I took a deep breath. “Okay—but you can wish me luck. I’m going for personal reasons and because I want to, because it has to be done. I can’t imagine not going. Can you understand that? There are just too many good reasons. I wouldn’t be the person I thought I was—a person who can make a difference—if I stayed.”

He sighed heavily and nodded. “Get ahold of your mother. And keep in touch.”

There was a defeated look in his eyes as he faded away.

* * *

At the Riverbend Courthouse I learned that I had to contract for a year plus travel time and unforeseen delays. I would not be able to quit.

A bored-looking judge took my handprint. The contract was with Earth Authority, which now governed all employment connected with the Mercury agreement. My contract carried a fine of a hundred thousand New Energy Dollars. Acceptable reasons for breaking it were all listed, the judge said, and there were no others. They came down to two things—illness or death.

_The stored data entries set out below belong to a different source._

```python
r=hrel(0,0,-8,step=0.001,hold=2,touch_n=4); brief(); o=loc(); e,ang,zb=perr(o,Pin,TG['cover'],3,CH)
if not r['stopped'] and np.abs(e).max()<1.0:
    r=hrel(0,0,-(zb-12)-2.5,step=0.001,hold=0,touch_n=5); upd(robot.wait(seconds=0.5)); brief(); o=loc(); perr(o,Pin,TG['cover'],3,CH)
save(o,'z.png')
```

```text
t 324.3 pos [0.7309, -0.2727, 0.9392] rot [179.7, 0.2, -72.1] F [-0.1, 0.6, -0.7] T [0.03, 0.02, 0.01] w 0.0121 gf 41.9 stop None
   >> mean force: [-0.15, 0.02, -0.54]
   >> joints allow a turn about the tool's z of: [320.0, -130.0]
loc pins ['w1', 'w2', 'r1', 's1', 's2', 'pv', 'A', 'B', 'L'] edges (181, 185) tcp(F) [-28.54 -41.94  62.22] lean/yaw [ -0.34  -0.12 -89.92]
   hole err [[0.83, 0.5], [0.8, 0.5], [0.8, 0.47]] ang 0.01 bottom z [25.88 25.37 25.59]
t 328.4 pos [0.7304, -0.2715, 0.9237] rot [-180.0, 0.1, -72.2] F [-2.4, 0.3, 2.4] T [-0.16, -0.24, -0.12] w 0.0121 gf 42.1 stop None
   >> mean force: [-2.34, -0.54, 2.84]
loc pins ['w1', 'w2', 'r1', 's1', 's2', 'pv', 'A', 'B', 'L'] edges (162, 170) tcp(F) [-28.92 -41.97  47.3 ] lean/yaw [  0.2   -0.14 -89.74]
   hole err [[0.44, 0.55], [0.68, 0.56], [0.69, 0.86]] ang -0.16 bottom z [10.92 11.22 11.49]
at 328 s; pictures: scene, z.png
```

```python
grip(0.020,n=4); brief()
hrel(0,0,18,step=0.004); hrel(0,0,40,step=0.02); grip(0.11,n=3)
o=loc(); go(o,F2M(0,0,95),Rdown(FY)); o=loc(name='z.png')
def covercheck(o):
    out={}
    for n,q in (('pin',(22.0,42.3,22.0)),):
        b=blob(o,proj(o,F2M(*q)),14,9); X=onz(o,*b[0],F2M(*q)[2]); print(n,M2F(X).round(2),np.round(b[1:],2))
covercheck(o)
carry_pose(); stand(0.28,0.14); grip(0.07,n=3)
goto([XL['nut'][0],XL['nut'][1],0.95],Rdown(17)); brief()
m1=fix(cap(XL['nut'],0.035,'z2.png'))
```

“Could you pay the fine?” she asked coldly.

“No.”

“Since you cite work experience with Mr. Kristol, I’m assigning you to him. You must accept.”

“That’s fine with me.”

She gave me a stern look. “Name of anyone who could take your place in case of legitimate cancellation?”

I shook my head. “Don’t know anyone who’d want to.”

She thumbed her console. My ID card jumped out at me. “Memorize the numbers.”

As I left the chamber, I imagined the judge checking off another name on her quota list. Five thousand workers. Get them any way that’s legal. Press gangs in the year 2057, or the nearest thing, Dad would have said, exaggerating. But it didn’t matter, I told myself. It couldn’t.

Rosalie met me outside. “You look glum,” she said, taking my arm as we walked toward the bridge. Our four shadows seemed crowded on the pavement. “Think of what we’ll see, things we might never get a chance to know otherwise. A year isn’t anything.”

I felt a bit trapped, but I smiled. “Let’s go make love in zero-g.”